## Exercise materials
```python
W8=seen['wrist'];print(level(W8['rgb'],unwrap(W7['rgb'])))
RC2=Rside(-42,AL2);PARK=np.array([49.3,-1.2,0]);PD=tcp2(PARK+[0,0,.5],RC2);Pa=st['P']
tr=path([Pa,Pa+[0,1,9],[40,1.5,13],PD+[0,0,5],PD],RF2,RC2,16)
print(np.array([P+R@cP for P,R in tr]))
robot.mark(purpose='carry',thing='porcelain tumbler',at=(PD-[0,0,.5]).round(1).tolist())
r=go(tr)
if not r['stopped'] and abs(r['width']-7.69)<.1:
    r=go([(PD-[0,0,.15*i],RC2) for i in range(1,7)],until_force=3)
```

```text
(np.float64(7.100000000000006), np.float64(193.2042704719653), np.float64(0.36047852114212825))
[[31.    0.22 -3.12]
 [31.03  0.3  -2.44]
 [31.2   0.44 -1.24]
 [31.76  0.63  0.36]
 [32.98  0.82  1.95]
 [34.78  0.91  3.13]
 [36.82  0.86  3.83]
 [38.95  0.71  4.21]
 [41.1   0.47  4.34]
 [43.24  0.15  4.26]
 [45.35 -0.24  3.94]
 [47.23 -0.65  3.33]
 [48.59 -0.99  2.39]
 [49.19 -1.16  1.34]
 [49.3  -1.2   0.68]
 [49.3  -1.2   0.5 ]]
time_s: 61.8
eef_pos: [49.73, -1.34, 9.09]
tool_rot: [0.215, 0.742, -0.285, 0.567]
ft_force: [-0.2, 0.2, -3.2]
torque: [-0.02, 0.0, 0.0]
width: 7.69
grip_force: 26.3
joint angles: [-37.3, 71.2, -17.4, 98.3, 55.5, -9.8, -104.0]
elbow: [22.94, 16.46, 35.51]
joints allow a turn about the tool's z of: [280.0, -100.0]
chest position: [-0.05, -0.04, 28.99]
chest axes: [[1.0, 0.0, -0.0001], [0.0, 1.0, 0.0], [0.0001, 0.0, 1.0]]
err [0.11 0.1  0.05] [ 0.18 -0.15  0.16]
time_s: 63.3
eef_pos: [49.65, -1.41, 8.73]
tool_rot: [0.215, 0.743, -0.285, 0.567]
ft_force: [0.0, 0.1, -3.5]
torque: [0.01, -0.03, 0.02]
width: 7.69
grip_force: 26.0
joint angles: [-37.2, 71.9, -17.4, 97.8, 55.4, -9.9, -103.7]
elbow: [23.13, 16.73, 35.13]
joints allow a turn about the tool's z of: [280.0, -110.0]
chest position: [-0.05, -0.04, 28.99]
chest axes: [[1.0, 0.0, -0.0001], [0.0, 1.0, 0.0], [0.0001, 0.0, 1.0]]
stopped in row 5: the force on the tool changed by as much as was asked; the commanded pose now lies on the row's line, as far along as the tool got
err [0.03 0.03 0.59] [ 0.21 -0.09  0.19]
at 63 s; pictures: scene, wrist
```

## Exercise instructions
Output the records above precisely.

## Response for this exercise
```python
W8=seen['wrist'];print(level(W8['rgb'],unwrap(W7['rgb'])))
RC2=Rside(-42,AL2);PARK=np.array([49.3,-1.2,0]);PD=tcp2(PARK+[0,0,.5],RC2);Pa=st['P']
tr=path([Pa,Pa+[0,1,9],[40,1.5,13],PD+[0,0,5],PD],RF2,RC2,16)
print(np.array([P+R@cP for P,R in tr]))
robot.mark(purpose='carry',thing='porcelain tumbler',at=(PD-[0,0,.5]).round(1).tolist())
r=go(tr)
if not r['stopped'] and abs(r['width']-7.69)<.1:
    r=go([(PD-[0,0,.15*i],RC2) for i in range(1,7)],until_force=3)
```

```text
(np.float64(7.100000000000006), np.float64(193.2042704719653), np.float64(0.36047852114212825))
[[31.    0.22 -3.12]
 [31.03  0.3  -2.44]
 [31.2   0.44 -1.24]
 [31.76  0.63  0.36]
 [32.98  0.82  1.95]
 [34.78  0.91  3.13]
 [36.82  0.86  3.83]
 [38.95  0.71  4.21]
 [41.1   0.47  4.34]
 [43.24  0.15  4.26]
 [45.35 -0.24  3.94]
 [47.23 -0.65  3.33]
 [48.59 -0.99  2.39]
 [49.19 -1.16  1.34]
 [49.3  -1.2   0.68]
 [49.3  -1.2   0.5 ]]
time_s: 61.8
eef_pos: [49.73, -1.34, 9.09]
tool_rot: [0.215, 0.742, -0.285, 0.567]
ft_force: [-0.2, 0.2, -3.2]
torque: [-0.02, 0.0, 0.0]
width: 7.69
grip_force: 26.3
joint angles: [-37.3, 71.2, -17.4, 98.3, 55.5, -9.8, -104.0]
elbow: [22.94, 16.46, 35.51]
joints allow a turn about the tool's z of: [280.0, -100.0]
chest position: [-0.05, -0.04, 28.99]
chest axes: [[1.0, 0.0, -0.0001], [0.0, 1.0, 0.0], [0.0001, 0.0, 1.0]]
err [0.11 0.1  0.05] [ 0.18 -0.15  0.16]
time_s: 63.3
eef_pos: [49.65, -1.41, 8.73]
tool_rot: [0.215, 0.743, -0.285, 0.567]
ft_force: [0.0, 0.1, -3.5]
torque: [0.01, -0.03, 0.02]
width: 7.69
grip_force: 26.0
joint angles: [-37.2, 71.9, -17.4, 97.8, 55.4, -9.9, -103.7]
elbow: [23.13, 16.73, 35.13]
joints allow a turn about the tool's z of: [280.0, -110.0]
chest position: [-0.05, -0.04, 28.99]
chest axes: [[1.0, 0.0, -0.0001], [0.0, 1.0, 0.0], [0.0001, 0.0, 1.0]]
stopped in row 5: the force on the tool changed by as much as was asked; the commanded pose now lies on the row's line, as far along as the tool got
err [0.03 0.03 0.59] [ 0.21 -0.09  0.19]
at 63 s; pictures: scene, wrist
```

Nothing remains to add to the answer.